Dynamics of two linearly elastic bodies connected by a heavy thin soft viscoelastic layer

TL;DR

This paper extends asymptotic analysis of two elastic bodies connected by a thin viscoelastic layer to include cases where the layer's mass remains positive, revealing persistent dynamic effects at the contact surface.

Contribution

It introduces a new asymptotic model accounting for the finite mass of the viscoelastic layer, capturing dynamic effects that previous models overlooked.

Findings

Dynamic effects at the contact surface persist in the limit.

The limiting behavior involves an additional variable for the adhesive layer dynamics.

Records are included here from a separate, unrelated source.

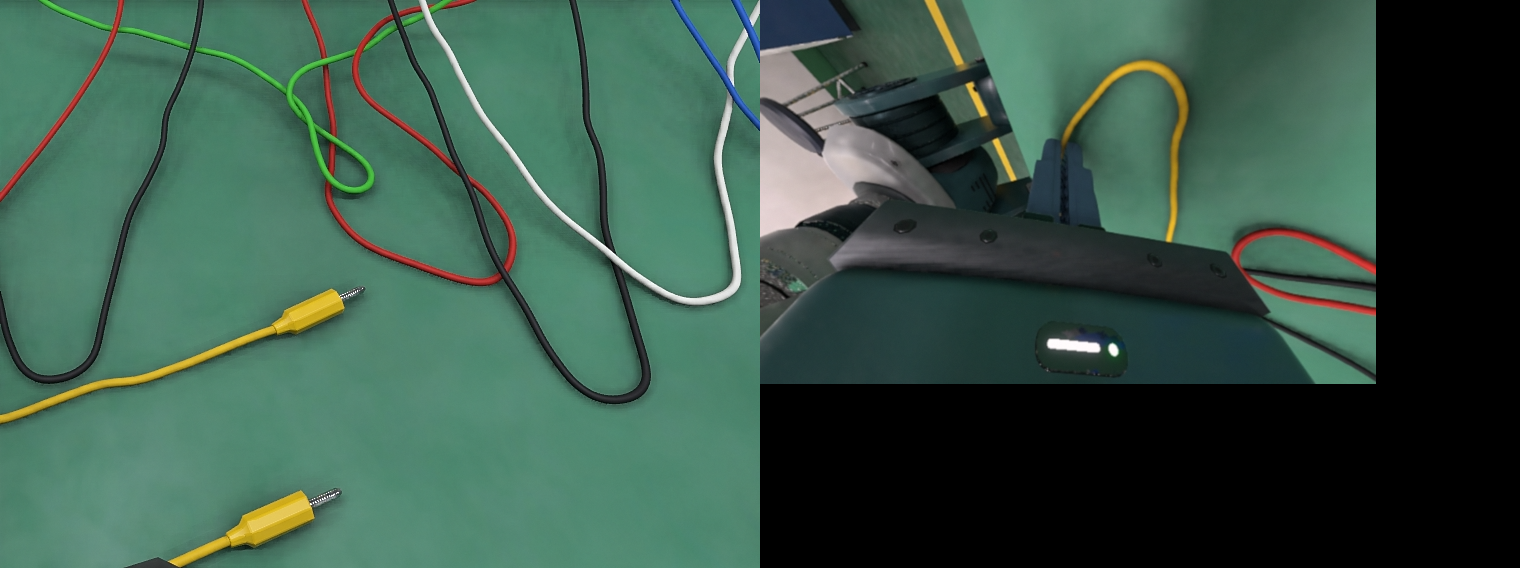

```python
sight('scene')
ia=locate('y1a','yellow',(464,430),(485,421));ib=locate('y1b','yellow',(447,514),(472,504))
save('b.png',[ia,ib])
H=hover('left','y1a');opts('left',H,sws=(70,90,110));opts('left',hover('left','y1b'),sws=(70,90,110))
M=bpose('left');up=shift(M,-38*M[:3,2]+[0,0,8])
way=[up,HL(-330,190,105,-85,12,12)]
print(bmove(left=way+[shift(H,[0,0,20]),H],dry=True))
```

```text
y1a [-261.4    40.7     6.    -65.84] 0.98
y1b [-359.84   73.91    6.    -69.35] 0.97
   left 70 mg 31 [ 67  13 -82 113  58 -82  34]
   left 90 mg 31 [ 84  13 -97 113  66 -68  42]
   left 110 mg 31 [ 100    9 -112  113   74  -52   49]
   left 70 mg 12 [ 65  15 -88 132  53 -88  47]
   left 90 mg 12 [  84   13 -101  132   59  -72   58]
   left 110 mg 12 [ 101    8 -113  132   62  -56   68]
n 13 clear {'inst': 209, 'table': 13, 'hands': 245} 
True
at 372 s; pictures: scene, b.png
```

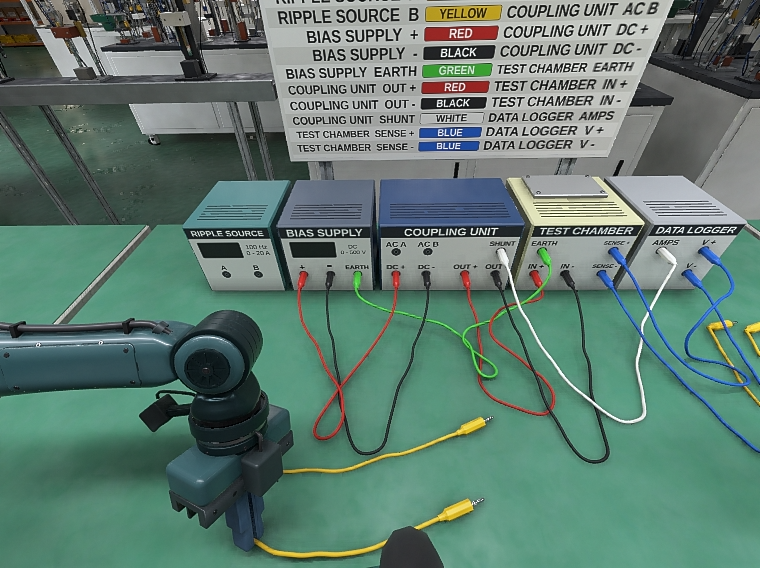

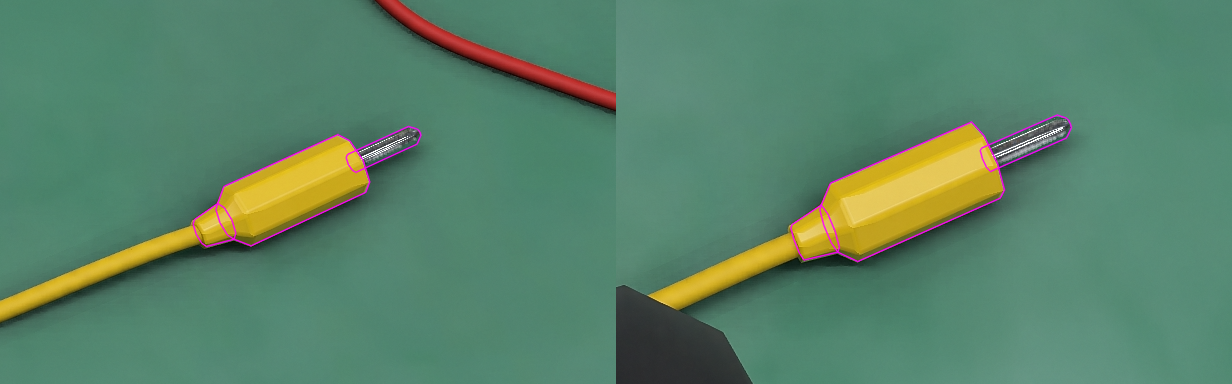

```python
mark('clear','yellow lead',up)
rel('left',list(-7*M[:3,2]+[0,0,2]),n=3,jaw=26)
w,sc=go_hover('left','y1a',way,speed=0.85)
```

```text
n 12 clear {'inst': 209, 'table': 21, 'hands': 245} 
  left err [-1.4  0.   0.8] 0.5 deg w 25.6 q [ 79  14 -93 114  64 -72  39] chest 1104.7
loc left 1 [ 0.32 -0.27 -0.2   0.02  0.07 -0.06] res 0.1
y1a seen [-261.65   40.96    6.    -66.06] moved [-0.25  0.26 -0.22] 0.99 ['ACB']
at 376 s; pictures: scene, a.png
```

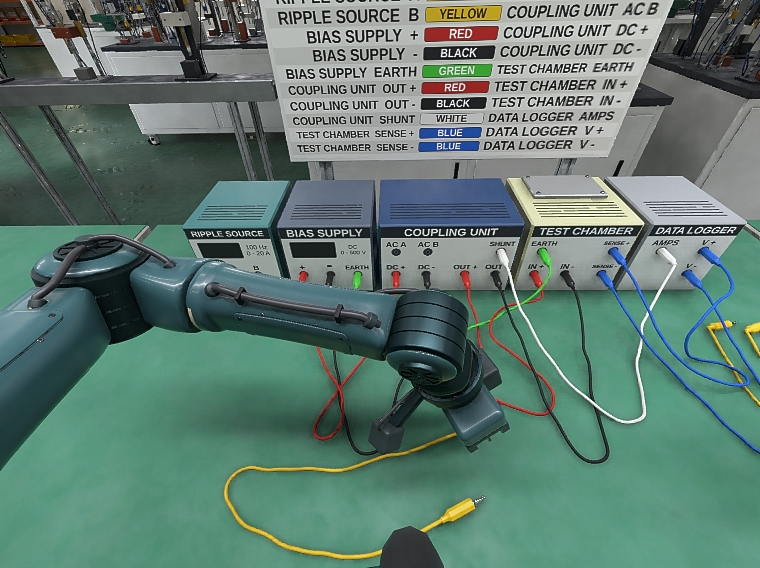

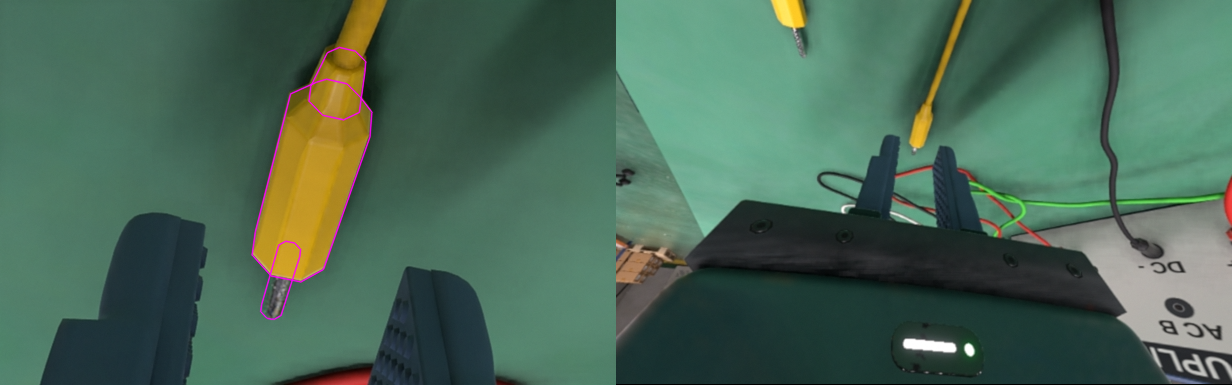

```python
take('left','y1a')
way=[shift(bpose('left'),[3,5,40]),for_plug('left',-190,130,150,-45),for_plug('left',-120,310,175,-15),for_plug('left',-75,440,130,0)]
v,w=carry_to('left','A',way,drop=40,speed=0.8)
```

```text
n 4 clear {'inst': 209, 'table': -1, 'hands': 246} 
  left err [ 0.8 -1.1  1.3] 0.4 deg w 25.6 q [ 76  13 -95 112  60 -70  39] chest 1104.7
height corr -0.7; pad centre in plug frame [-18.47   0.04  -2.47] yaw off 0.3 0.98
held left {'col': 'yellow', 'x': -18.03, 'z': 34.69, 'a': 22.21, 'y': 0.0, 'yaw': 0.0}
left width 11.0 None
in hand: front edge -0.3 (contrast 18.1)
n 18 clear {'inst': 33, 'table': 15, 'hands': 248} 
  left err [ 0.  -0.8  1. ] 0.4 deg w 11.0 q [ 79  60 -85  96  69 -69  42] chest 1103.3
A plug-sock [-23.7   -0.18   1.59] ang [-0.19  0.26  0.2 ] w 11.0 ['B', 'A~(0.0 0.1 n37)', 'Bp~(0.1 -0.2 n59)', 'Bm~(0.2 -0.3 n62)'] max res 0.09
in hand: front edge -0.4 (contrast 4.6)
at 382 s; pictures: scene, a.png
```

Convergence results are established using nonlinear Trotter's theory.

Abstract

In this paper we extend the asymptotic analysis in [LLOO], performed on a structure consisting of two linearly elastic bodies connected by a thin soft nonlinear Kelvin-Voigt viscoelastic adhesive layer, to the case in which the total mass of the layer remains strictly positive as its thickness tends to zero. We obtain convergence results by means of a nonlinear version of Trotter's theory of approximation of semigroups acting on variable Hilbert spaces. Differently from the limit models derived in [LLOO], in the present analysis the dynamic effects on the surface to which the layer shrinks do not disappear. Thus, the limiting behavior of the remaining bodies is described not only in terms of their displacements on the contact surface, but also by an additional variable that keeps track of the dynamics in the adhesive layer.